大学生には夏休みだけでなく、変則的ではあるが秋休みもある。小中高校生はおそらく今日から授業が始まっているであろう。
この秋休みの合間を縫って、巡検のガイダンス、定期試験の一部、レポート提出期限、キャンパスツアーのアルバイト、体験活動(木曽観測所)、巡検(富士山)などがある。東京六大学野球の秋の神宮も始まるので行っておきたい。最終週は平日五日間丸ごと富士山への登山を含む巡検でちょっときついかもしれない。しかし、ここのところ平日は授業がないのでかなり楽である。空いてる日はだいたい大学図書館に入りびたりである。最近は地図や地形図を眺めて暮らし、宇宙のことや地球のことをよく考えている。木曽の活動のあとに少し長野近辺を旅行してみる予定。
いっけん無駄にも思えるこの長い休みだが、生きることを学ぶ月間なのかもしれない。もともとぼくには仲間へのサービスがあるので、時間がありあまることはそんなにない。先日は神谷町にも呼ばれて行くことができた。他の人たちとともに生きるのはすばらしい経験である。
幻の路線である西武安比奈線を見に行く。旅客営業はしていない。昔貨物列車が走っていたそうである。西武鉄道の新宿線の南大塚駅から分かれている。「廃線」ではない。休止されているだけらしい。見事にレールが残っている。休止から40年は経っているようだ。

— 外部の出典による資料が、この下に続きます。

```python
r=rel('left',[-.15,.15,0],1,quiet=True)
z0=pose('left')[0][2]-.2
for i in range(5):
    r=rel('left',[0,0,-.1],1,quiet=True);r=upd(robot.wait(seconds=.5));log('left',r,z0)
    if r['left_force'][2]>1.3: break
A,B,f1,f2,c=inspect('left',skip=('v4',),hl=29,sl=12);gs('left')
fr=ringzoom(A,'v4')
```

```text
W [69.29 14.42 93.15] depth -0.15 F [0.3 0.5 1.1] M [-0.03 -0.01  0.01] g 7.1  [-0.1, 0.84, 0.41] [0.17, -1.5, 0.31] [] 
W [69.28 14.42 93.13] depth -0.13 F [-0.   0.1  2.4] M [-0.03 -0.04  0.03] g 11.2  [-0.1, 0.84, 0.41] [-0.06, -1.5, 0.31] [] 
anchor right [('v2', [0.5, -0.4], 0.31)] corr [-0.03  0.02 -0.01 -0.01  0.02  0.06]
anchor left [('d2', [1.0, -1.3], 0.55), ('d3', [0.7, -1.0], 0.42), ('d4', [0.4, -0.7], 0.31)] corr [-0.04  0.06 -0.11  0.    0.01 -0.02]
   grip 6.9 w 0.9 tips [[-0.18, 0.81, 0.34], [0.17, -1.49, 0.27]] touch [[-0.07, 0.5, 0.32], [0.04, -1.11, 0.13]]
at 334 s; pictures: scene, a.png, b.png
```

立ち入り禁止箇所も多いがレールにさわれる場所もある。町の中、住宅地、田や畑の中、森の中、河川敷と、レールは続いていた。架線柱もほとんど残っている。素晴らしい景観。いつか川越的場まで旅客営業して、高速バス乗り場と南大塚駅を結んでほしいものだ。
三年四か月前、有名ロッカーが亡くなった日に偶然買った自転車が、ついにパンクした。安い自転車は寿命が短いなあ、と思う。しかし修理すれば延命する。チューブを傷めないようにパンク後輪を浮かせて持ち上げながら、春日のオリンピックに自転車を運んだ。東大構内から約1km。疲れた。
診断してもらったら、タイヤには問題なく、虫ゴムの劣化であった。前にも同じことがあった気が…。798円で修復完了。自分で修理できたかも。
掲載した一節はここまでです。